Actuellement, Nostalgia + marque l’atterrissage sur sa planète, pouvant être interprété comme le début d’une nouvelle ère. Il est bon de rappeler qu’il est impossible de créer l’obscurité parfaite car tout corps émet de la chaleur et que les très hautes fréquences de la lumière peuvent traverser les objets denses. Pour autant, Green a su créer son obscurité. Celle où plus la profondeur est importante, plus la lumière brille. Cette obscurité devient alors romancée, privée, équivoque. Elle est appréciée de jour comme de nuit, mais davantage de nuit, là où réside le secret et la solitude. Et même parfois, où résident le lieu de naissance d’un amour perdu.

 

La digestion d'un rapport au monde


Par l’insanité sous le murmure, la délicatesse est parfois masquée par une violence verbale, une douceur cachée sous un désenchantement brutal. Nous sommes arrivés dans les abysses où règnent l’errance et la délivrance.

Là où, selon moi, réside une grande énigme : celle de rester ou de ne pas rester quelque part.

À travers son art, Green donne un sens au monde dans lequel il vit, il nous raconte de quoi il s’est échappé et de ce à quoi il tente d’échapper, que ce soit nouveau ou persistant. La douleur tend peu à peu à être atténuée, apaisée. Dans de nombreux textes, certains emplois de mots sont évidents et compréhensibles, notamment au sujet de la douleur : « blessures », « pansement », « calmant », « plaie ». Il est également facile de comprendre où se trouve son réconfort : « liasse de billets de toutes les couleurs », « on vit cette vie dans riche nouveau monde » (cf.

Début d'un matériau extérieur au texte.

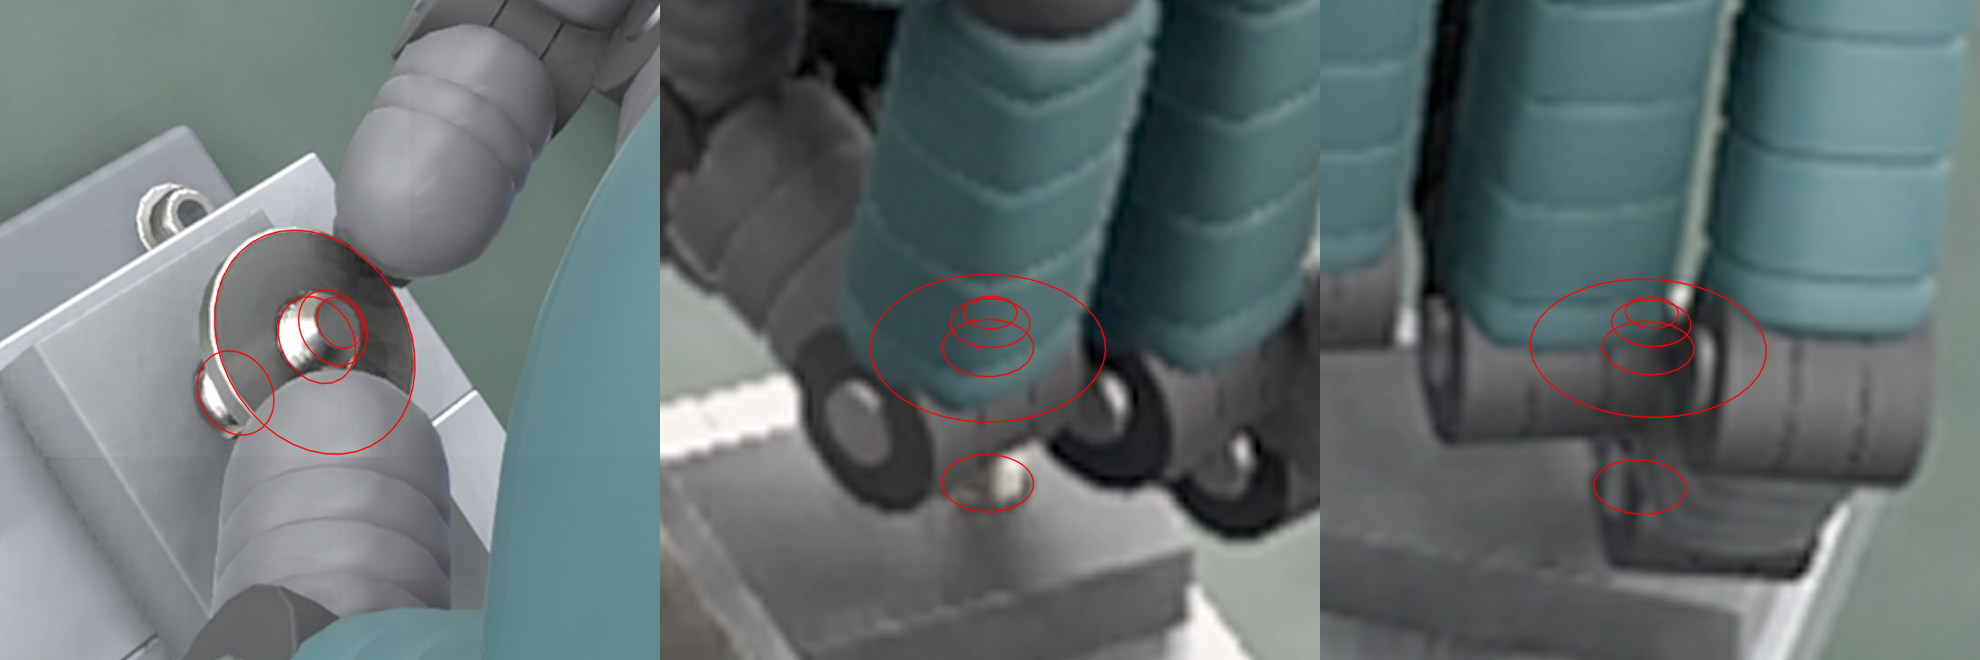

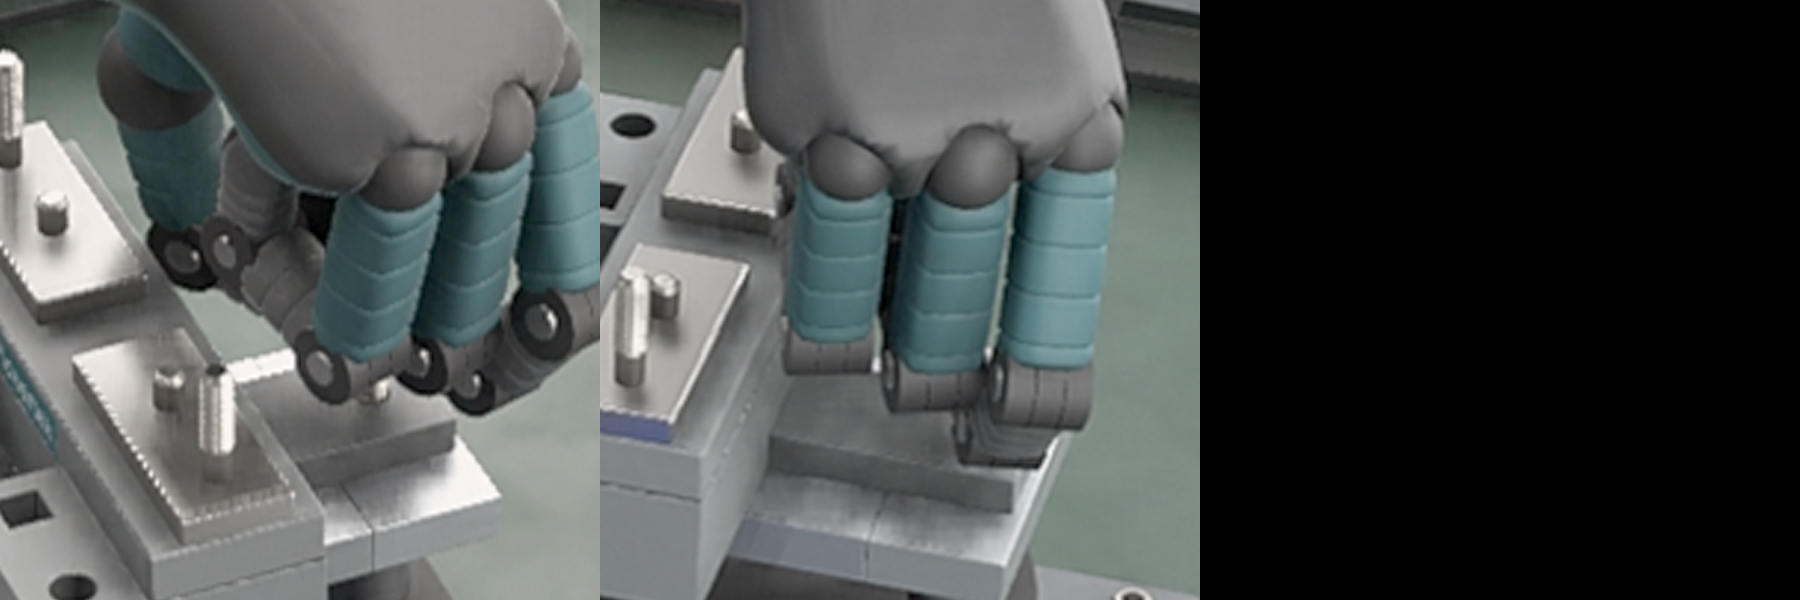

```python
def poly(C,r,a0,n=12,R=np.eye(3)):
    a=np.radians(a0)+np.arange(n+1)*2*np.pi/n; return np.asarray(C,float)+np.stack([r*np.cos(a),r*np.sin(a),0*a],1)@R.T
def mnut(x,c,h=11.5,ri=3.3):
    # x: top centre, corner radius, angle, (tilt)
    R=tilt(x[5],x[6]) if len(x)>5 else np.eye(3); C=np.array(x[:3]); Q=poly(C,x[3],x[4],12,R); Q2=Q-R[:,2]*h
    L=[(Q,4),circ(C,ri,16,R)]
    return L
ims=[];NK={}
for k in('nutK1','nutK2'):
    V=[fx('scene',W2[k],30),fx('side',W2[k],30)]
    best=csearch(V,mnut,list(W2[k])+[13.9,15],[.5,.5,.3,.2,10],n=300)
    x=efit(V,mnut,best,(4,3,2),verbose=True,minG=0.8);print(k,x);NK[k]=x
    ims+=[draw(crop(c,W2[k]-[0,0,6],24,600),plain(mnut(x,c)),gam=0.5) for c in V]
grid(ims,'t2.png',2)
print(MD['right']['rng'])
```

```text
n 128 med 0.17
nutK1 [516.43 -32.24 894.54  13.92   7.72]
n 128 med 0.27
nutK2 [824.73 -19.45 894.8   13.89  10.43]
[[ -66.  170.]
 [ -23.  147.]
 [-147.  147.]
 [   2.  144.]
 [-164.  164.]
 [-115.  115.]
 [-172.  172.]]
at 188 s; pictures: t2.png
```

NMR, Nouveau Monde Riche), « Un nouveau monde » comme refuge où il serait « toujours en quête » (Évidemment, feat SDM, MELANCHOLIA 999), où plus rien ne l’empêcherait d’avancer, « toujours avec le même clan » (Magic City 999, MELANCHOLIA 999).

« J’ai rêvé de cette place », « Moi j’veux pas me plaindre, j’ai rêvé de cette vie » (Magic City 999, MELANCHOLIA 999)
« Me dis pas impossible, j’vois les choses en grand » (Comme un aimant, MELANCHOLIA 999)

Tout au long de ce voyage, les indices m’ont laissés la liberté d’interpréter et de me construire ma propre compréhension de l’univers de l’artiste mais pour autant, je ne pense pas m’être trompée. Je n’ai évidemment pas toujours eu cette lecture aussi approfondie puisqu’elle s’est construite au fur et à mesure de mes écoutes, au fil du temps mais aussi de l’écrit. Parce que les émotions dans la musique sont universelles, il me tenait à cœur de retranscrire celles de Green au travers des miennes, avec pudeur et réserve. Alors j’ai erré pour me recréer et me ré-approprier une réalité où j’apprécie me réfugier.